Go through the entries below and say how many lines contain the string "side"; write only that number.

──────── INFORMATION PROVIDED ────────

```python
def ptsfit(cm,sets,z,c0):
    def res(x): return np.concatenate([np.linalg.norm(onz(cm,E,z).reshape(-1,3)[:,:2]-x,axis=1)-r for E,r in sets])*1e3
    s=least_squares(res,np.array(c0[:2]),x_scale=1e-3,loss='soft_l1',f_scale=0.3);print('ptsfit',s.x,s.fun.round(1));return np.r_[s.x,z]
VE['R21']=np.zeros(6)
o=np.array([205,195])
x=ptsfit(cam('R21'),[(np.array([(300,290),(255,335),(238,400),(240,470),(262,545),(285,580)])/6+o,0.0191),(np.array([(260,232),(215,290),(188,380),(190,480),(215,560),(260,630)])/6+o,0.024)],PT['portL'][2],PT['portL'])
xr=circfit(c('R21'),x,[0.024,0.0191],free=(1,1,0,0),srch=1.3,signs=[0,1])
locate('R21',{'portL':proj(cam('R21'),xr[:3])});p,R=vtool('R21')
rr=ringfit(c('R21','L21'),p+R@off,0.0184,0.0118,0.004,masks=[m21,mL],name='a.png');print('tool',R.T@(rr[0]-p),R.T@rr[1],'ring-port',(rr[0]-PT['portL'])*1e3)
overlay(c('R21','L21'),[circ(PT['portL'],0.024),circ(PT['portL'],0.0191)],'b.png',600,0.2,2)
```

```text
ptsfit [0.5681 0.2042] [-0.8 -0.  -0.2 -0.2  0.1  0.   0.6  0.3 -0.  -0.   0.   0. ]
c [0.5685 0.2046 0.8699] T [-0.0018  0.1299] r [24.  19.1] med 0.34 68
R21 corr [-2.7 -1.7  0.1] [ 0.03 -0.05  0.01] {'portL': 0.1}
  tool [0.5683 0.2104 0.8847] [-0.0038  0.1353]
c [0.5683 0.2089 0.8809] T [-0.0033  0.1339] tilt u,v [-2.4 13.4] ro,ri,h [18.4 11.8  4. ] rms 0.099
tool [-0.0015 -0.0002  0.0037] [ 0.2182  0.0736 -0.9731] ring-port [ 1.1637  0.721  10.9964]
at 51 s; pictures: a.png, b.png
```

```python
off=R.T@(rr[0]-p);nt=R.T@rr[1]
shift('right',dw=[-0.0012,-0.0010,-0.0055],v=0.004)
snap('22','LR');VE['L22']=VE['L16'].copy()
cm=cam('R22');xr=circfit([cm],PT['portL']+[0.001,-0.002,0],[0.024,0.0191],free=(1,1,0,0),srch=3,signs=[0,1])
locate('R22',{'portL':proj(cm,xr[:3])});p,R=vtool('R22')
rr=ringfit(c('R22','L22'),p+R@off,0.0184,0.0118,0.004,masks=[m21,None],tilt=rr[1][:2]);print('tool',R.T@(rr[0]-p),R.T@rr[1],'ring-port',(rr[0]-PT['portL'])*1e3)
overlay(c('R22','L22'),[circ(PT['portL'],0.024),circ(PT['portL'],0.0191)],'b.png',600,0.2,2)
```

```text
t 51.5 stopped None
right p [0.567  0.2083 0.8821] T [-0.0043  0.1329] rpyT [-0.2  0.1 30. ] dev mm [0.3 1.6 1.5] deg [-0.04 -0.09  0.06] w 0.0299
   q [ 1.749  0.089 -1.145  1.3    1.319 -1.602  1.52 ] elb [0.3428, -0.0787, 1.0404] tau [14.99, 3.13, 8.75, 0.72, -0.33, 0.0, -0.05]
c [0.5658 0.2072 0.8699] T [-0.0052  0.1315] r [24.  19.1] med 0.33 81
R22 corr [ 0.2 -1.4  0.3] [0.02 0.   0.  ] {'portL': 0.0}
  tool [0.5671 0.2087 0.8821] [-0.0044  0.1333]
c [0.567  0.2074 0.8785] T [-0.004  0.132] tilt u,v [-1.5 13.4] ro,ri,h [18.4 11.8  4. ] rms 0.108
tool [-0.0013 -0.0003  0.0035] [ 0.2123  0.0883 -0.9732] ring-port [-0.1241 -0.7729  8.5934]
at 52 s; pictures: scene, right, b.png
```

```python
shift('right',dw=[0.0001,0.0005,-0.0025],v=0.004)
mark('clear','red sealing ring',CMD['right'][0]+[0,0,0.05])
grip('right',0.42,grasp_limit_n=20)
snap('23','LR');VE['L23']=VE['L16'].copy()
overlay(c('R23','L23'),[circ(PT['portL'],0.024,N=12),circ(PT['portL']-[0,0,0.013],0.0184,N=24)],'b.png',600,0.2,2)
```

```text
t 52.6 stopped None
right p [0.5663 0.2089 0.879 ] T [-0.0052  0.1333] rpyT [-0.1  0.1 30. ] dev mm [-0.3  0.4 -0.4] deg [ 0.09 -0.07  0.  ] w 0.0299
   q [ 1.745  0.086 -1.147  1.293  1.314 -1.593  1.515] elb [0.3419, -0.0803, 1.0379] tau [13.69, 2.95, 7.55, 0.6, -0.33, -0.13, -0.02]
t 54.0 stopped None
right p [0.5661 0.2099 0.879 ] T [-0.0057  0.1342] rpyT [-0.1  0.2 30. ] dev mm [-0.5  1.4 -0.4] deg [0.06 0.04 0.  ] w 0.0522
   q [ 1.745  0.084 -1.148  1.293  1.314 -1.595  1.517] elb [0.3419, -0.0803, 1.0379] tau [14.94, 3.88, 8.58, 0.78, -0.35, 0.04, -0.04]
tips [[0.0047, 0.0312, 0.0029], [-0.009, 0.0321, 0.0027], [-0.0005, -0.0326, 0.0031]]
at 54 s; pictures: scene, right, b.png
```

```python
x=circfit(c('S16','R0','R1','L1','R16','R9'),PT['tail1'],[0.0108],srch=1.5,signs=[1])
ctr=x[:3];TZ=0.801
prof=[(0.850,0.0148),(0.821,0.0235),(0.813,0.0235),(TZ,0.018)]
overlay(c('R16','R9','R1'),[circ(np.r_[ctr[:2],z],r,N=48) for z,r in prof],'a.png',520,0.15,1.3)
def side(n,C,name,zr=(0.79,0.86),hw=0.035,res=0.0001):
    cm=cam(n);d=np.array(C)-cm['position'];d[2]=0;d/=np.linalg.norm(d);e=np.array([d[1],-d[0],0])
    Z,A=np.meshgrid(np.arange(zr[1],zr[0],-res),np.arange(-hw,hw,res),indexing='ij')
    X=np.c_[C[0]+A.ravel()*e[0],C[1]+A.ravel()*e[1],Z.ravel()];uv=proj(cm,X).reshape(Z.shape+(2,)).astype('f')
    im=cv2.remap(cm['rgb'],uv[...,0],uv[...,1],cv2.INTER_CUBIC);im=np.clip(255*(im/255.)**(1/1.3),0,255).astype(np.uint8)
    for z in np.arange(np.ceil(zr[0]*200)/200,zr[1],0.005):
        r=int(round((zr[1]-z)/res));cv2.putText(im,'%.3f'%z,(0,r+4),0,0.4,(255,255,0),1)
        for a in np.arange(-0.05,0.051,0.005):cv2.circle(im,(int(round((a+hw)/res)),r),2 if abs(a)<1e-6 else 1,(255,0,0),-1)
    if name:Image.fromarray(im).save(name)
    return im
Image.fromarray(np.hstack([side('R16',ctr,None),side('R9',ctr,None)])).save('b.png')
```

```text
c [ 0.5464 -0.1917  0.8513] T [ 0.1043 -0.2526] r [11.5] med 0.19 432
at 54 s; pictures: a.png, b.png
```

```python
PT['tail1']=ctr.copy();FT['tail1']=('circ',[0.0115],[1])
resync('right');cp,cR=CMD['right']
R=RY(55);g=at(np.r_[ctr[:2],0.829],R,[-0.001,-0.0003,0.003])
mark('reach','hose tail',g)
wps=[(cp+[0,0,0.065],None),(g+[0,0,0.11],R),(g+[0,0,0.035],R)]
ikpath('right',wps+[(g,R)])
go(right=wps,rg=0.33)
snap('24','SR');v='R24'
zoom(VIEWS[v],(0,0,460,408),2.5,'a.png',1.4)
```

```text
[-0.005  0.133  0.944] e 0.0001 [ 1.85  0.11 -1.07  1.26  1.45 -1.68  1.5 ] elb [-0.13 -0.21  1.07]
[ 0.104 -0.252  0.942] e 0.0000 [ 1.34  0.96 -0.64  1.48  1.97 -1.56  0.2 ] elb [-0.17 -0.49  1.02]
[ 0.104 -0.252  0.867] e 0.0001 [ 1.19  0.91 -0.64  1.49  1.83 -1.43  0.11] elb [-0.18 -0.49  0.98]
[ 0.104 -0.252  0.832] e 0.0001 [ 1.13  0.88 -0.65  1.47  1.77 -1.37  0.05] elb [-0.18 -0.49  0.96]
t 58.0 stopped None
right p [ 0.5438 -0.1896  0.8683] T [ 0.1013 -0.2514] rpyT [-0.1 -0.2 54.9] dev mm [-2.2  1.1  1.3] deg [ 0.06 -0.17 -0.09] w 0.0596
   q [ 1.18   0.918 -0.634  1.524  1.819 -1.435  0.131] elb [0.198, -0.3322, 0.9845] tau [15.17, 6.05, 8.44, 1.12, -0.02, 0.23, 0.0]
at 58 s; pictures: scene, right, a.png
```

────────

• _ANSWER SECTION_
2